The Wall Street Journal’s Reflexive Opposition to the People 

“Crazy.” “Masochism.” “Kill” the proposal in committee. 

Goodness gracious, Wall Street Journal editorial board. Tell us how you really feel about House Republicans’ commitment to vote on a national sales tax! And more important, on dispatching the IRS to history’s proverbial ash heap. 

Journal editorialists once served as an intellectual vanguard for the Reagan Revolution and conservative thought. Now that posse can’t shake its reflexive shilling for a corporate donor class sold-out to out-of-touch, out-of-control woke capitalism. 

Meaning the editorial page is consistently, annoyingly on the wrong side of any issue involving the MAGA movement (especially on the questions of election integrity in 2020 and 2022 and the January 6, 2021 protests). 

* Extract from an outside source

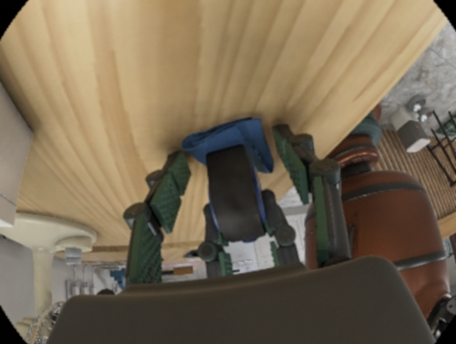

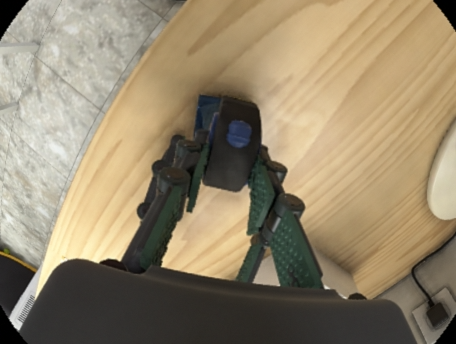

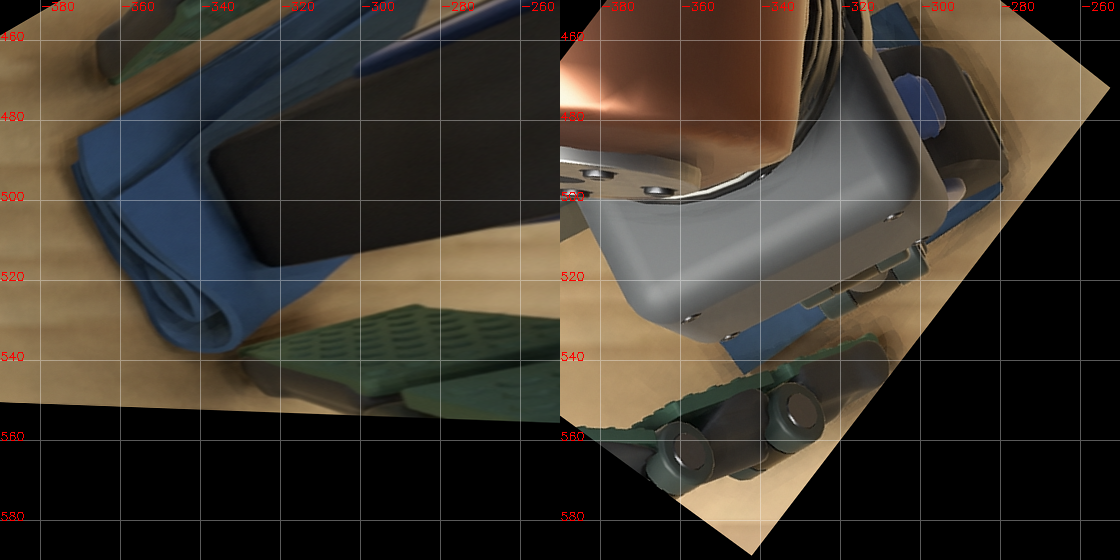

On this question of a national sales tax, however, the Journal is wrong times three—three Ps, actually—in stunningly defending the stupidest of stupid government tricks: the current tax system. 

In the first place it is wrong on the politics. Voting on a sales tax “will give Democrats a potent campaign issue,” says the Journal as “in 2010, Democratic groups ran ads that blasted the sales tax but ignored the other tax cuts.” 

Dudes: it’s not 2010 anymore.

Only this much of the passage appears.